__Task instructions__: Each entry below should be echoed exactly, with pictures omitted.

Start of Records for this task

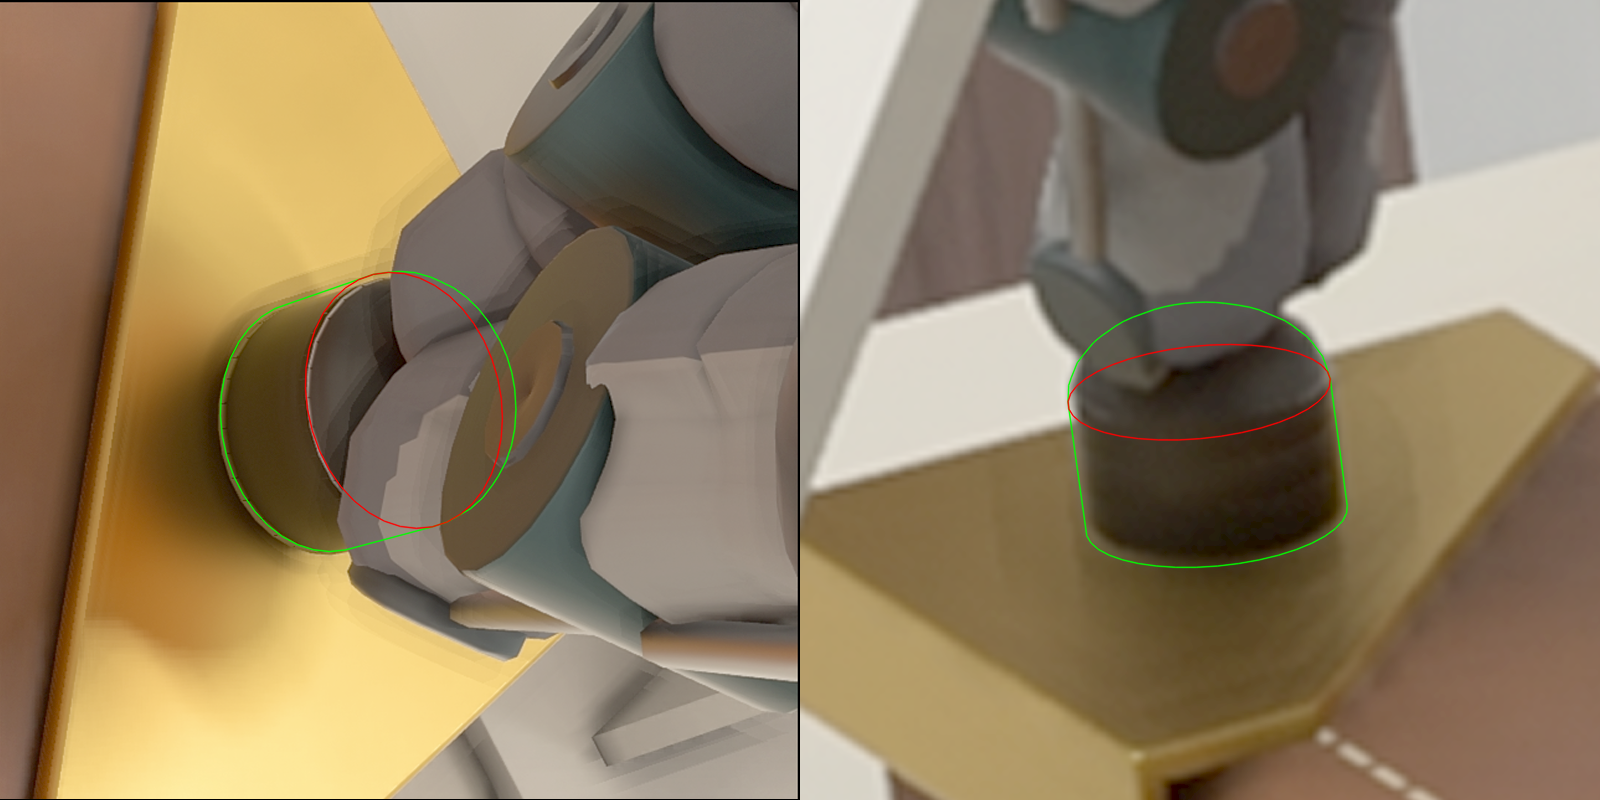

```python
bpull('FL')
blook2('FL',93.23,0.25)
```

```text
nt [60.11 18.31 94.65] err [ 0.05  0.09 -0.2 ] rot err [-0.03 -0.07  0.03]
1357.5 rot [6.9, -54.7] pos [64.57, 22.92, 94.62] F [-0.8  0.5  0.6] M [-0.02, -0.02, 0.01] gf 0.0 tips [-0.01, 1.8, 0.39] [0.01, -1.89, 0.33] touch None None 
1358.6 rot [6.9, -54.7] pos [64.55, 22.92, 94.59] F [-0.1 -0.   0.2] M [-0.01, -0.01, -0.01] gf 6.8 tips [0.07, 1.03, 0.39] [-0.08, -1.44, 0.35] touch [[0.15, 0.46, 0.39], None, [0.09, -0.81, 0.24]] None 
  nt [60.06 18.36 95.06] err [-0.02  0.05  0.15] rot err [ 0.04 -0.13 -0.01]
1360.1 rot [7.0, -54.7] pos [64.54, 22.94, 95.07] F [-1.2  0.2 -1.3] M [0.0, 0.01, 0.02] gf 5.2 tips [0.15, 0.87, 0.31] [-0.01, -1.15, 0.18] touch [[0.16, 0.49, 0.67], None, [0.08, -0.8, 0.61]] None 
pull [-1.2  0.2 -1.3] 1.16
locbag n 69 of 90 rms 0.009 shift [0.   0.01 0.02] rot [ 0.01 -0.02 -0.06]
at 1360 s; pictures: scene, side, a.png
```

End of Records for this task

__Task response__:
```python
bpull('FL')
blook2('FL',93.23,0.25)
```

```text
nt [60.11 18.31 94.65] err [ 0.05  0.09 -0.2 ] rot err [-0.03 -0.07  0.03]
1357.5 rot [6.9, -54.7] pos [64.57, 22.92, 94.62] F [-0.8  0.5  0.6] M [-0.02, -0.02, 0.01] gf 0.0 tips [-0.01, 1.8, 0.39] [0.01, -1.89, 0.33] touch None None 
1358.6 rot [6.9, -54.7] pos [64.55, 22.92, 94.59] F [-0.1 -0.   0.2] M [-0.01, -0.01, -0.01] gf 6.8 tips [0.07, 1.03, 0.39] [-0.08, -1.44, 0.35] touch [[0.15, 0.46, 0.39], None, [0.09, -0.81, 0.24]] None 
  nt [60.06 18.36 95.06] err [-0.02  0.05  0.15] rot err [ 0.04 -0.13 -0.01]
1360.1 rot [7.0, -54.7] pos [64.54, 22.94, 95.07] F [-1.2  0.2 -1.3] M [0.0, 0.01, 0.02] gf 5.2 tips [0.15, 0.87, 0.31] [-0.01, -1.15, 0.18] touch [[0.16, 0.49, 0.67], None, [0.08, -0.8, 0.61]] None 
pull [-1.2  0.2 -1.3] 1.16
locbag n 69 of 90 rms 0.009 shift [0.   0.01 0.02] rot [ 0.01 -0.02 -0.06]
at 1360 s; pictures: scene, side, a.png
```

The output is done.